坑深174米 她根本就是假的!

    “陷害!贱人!到现在你还敢骗本侯!”

    “老爷,我真的是被陷害的,老爷你相信我!”

    柳姨娘裹着被子,连滚带爬的爬下床,跪在白文征面前,抓着白文征的衣角,哭的梨花带雨,格外的可怜。

    那男子也似是突然惊醒一般,刚要逃跑,便被府卫捉拿住了。而白诗柔,一副失魂落魄的模样,口中不断的念念有词,“完了,完了,一切都完了,二哥,我该怎么办,我该怎么办,一切都完了。”

    白黎封看着白文征因着柳姨娘的话,有了一丝动容,心中有了主意,看了一眼“白君羡”,他倒是要看看这个冒牌货,这个女人,究竟有怎样通天的本事!

    她有张良计,他便有过墙梯!她这一招的确用的不错,但是他会让她知道,什么叫螳螂捕蝉黄雀在后!这一次,他要让她无法招架!

    “父亲,这事情的确蹊跷,今日这样的场合,柳姨娘怎么会做出这样的事情?这样做,岂不是太蠢了些,父亲不妨听听柳姨娘的话,或许,柳姨娘也真的是被奸人所害的也说不定。”

    “父亲,二哥说的没错,姨娘素日里不争不抢,最是安逸,怎么会做出这种事情,一定是被人陷害的!父亲可要为姨娘做主啊!”

    美人垂泪,最是惹人心疼,柳姨娘是个不折不扣的美人,又跟在白文征身边多年,白文征即便是怒极了,也会生出几分怜惜。

    白黎封和白诗柔这样一说,白文征也觉得事情有些透着蹊跷。

    “好,本侯就给你个机会,你最好老老实实的跟本侯交代,否则,本侯让你和那男人,都死无葬身之地!”

    “多谢老爷,多谢老爷!”柳姨娘啜泣着跪在那里,透着满满的不安。

    出了这样的丑事,自然是惊动了老夫人,老夫人一怒之下,也不听戏了,直接让人把柳姨娘和那临郎一起抓到了正堂,由她亲自审问!

    “老夫人,侯爷,如秀是被冤枉的,如秀原本是被酒水湿了衣衫,便回了兰香园,想要换一身衣衫,可是正换着衣衫,突然便觉得一阵眩晕,随即如秀便失去了意识。直到……直到老爷来了,如秀才知道,发生了什么事情。”

    “我也是被冤枉的!”临郎被捆绑着,也喊起了冤枉,“我本是这戏班子里的一个学徒,跟着师傅学戏,就是那唱霸王虞姬的虞姬,师傅唱完戏,必须要喝一杯温茶润喉,我正给师傅准备着,就觉得有人捂住了我的鼻子和嘴,随即我便失去了意识,直到清醒后,看到了侯爷,才知道发生了什么。
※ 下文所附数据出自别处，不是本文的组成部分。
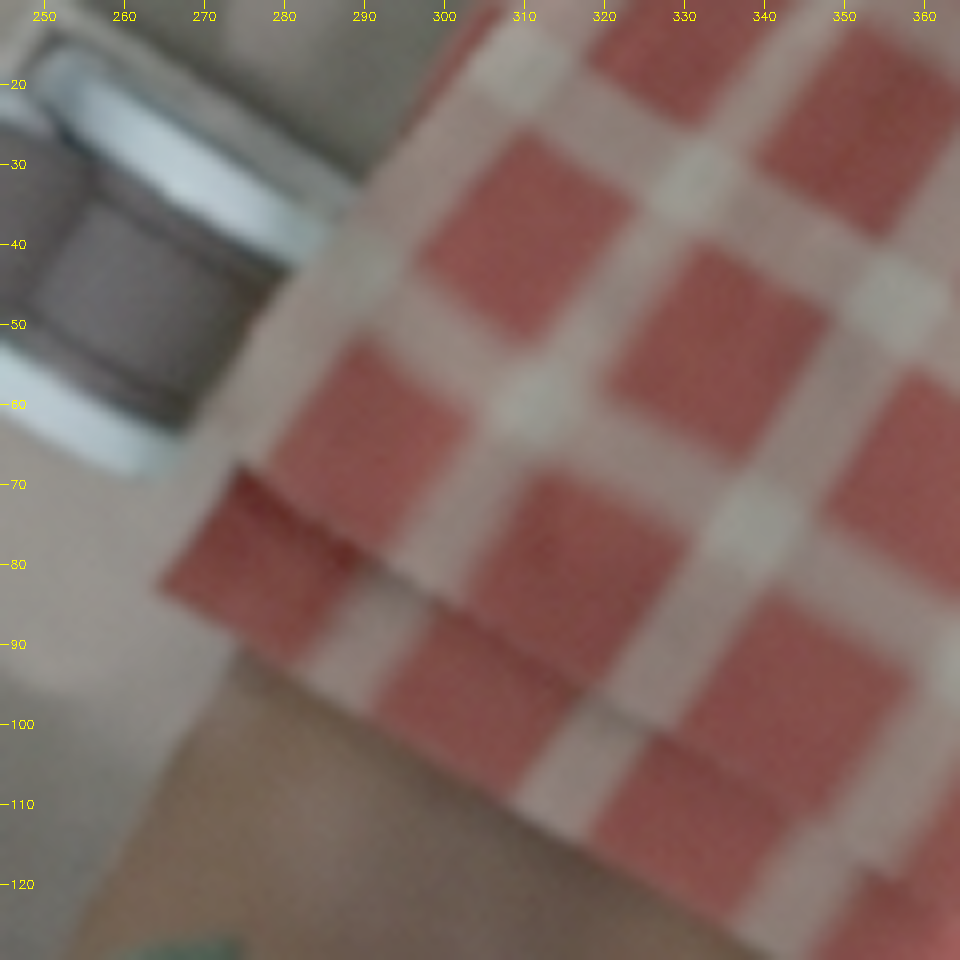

”

    老夫人沉稳的坐在那里,手中转着一串佛珠,亦如白君倾第一次见到老夫人那般,冷漠的,就像是个泥人。

    “你们都说是冤枉,可有证据,证明你们是被冤枉陷害的?又是何人,要这般陷害你们?”

    “如秀……如秀不知,如秀真的不知。如秀句句属实,绝不半句虚言,请老夫人明察。”

    “祖母,父亲!姨娘平日里性子和善,从未与人发生过任何冲突,若非有人陷害,怎么做出这样的事情,祖母,父亲,你们一定要相信姨娘啊。”

    白诗柔跪在地上,哭的我见犹怜,她虽然看不起柳姨娘,也并不担忧柳姨娘的死活,但是她可以有任何一种死法,却不能以这种带着污点死去。这样的话,即便她们要害白君倾的事情被掩藏,但是却严重的影响了她的名誉。即便她不愿意承认,那也是她的娘。以后别人提起她的时候,不是说她有一个做妾的娘,而是有一个做出了不洁之事的娘!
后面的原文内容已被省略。